Patil S.R.,Narsee Monjee Institute of Management and Higher Studies | Patil S.R.,Drug Monitoring Research Institute | Nerurkar K.K.,Drug Monitoring Research Institute | Kalamkar A.M.,Drug Monitoring Research Institute | And 4 more authors.
Journal of Mass Spectrometry | Year: 2012

An analytical method based on liquid-liquid extraction has been developed and validated for analysis of agomelatine in human plasma. Fluoxetine was used as an internal standard for agomelatine. A Betasil C18 (4.0 × 100 mm, 5 μm) column provided chromatographic separation of analytes followed by detection with mass spectrometry. The method involves simple isocratic chromatographic conditions and mass spectrometric detection in the positive ionization mode using an API-4000 system. The proposed method has been validated with linear range of 0.050-8.000 ng/ml for agomelatine.
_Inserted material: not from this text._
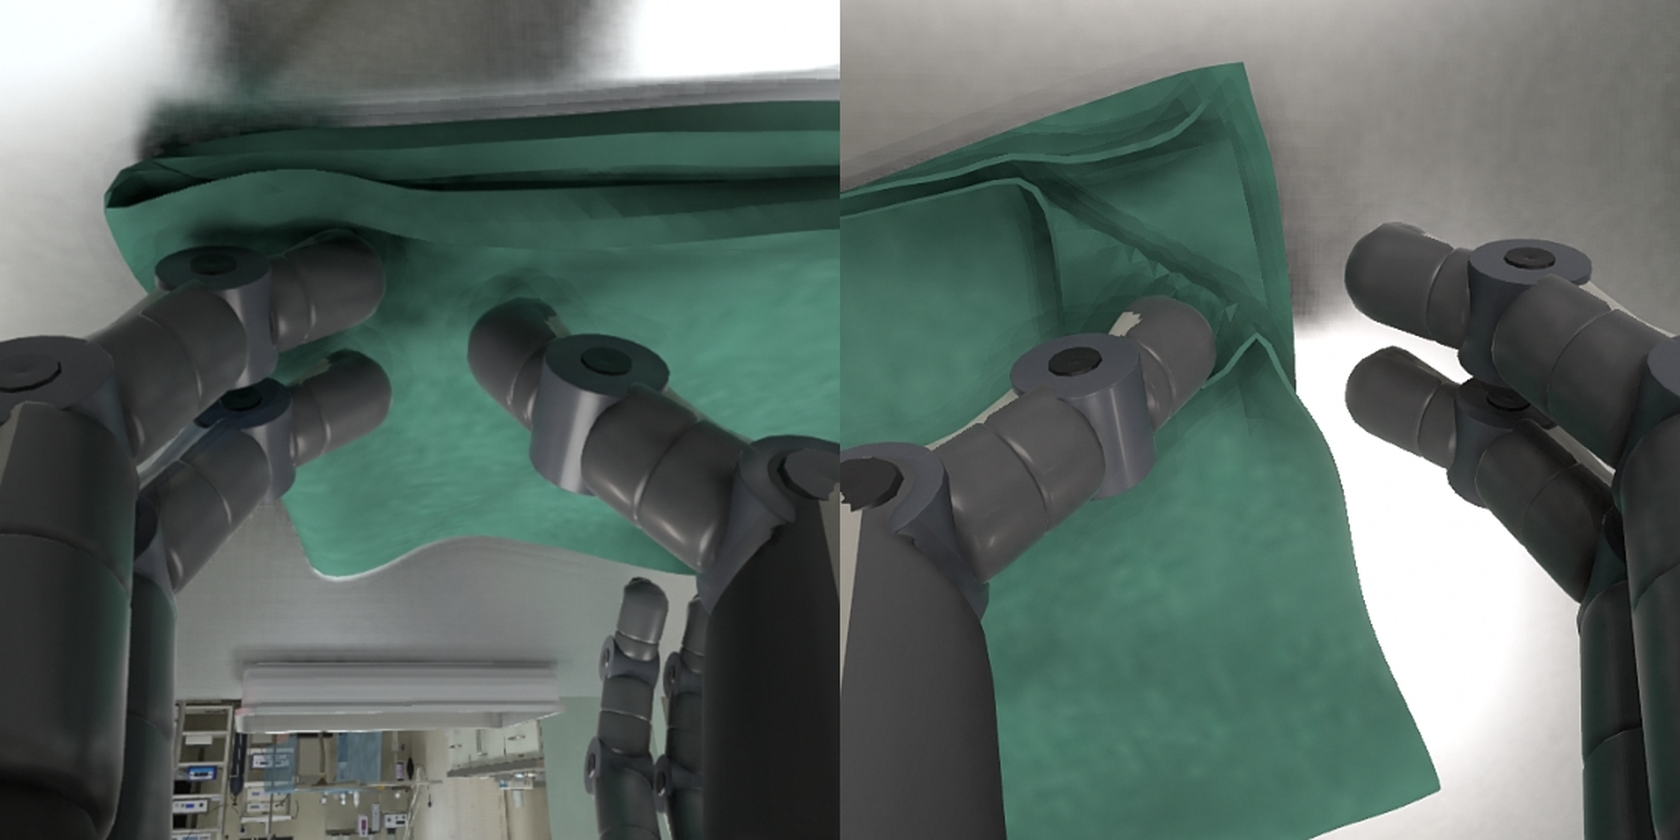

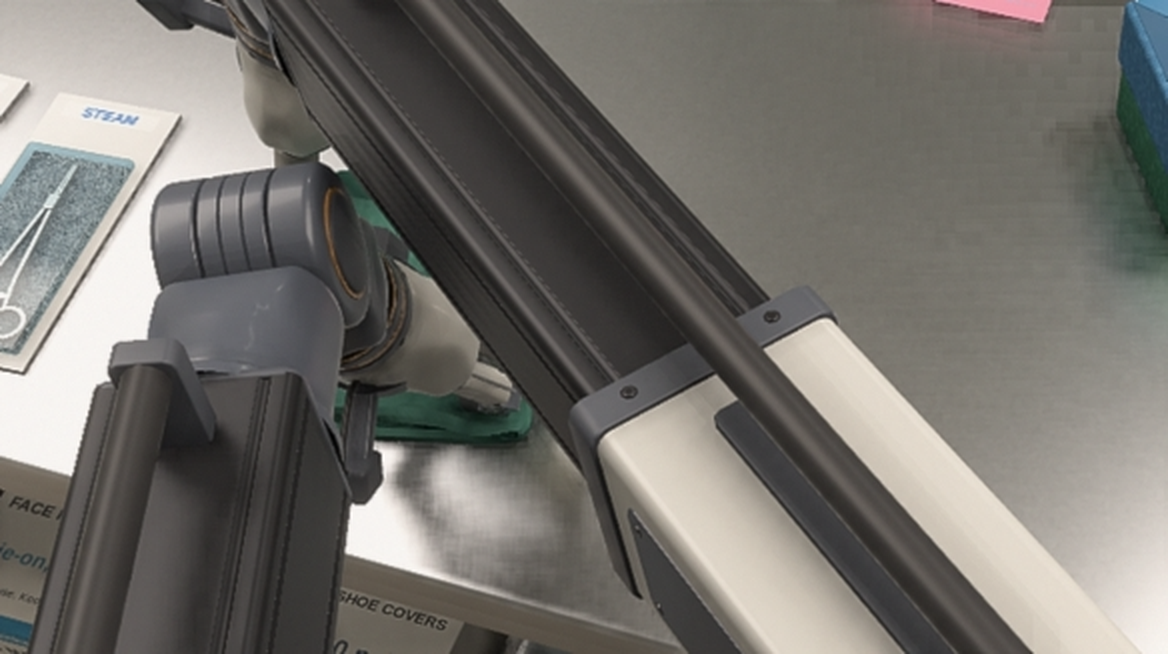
The intra-run and inter-run precision values are within 12.12% and 9.01%, respectively, for agomelatine at the lower limit of quantification level. The overall recovery for agomelatine and fluoxetine was 67.10% and 72.96%, respectively. This validated method was used successfully for analysis of plasma samples from a pharmacokinetic study. Copyright © 2012 John Wiley & Sons, Ltd.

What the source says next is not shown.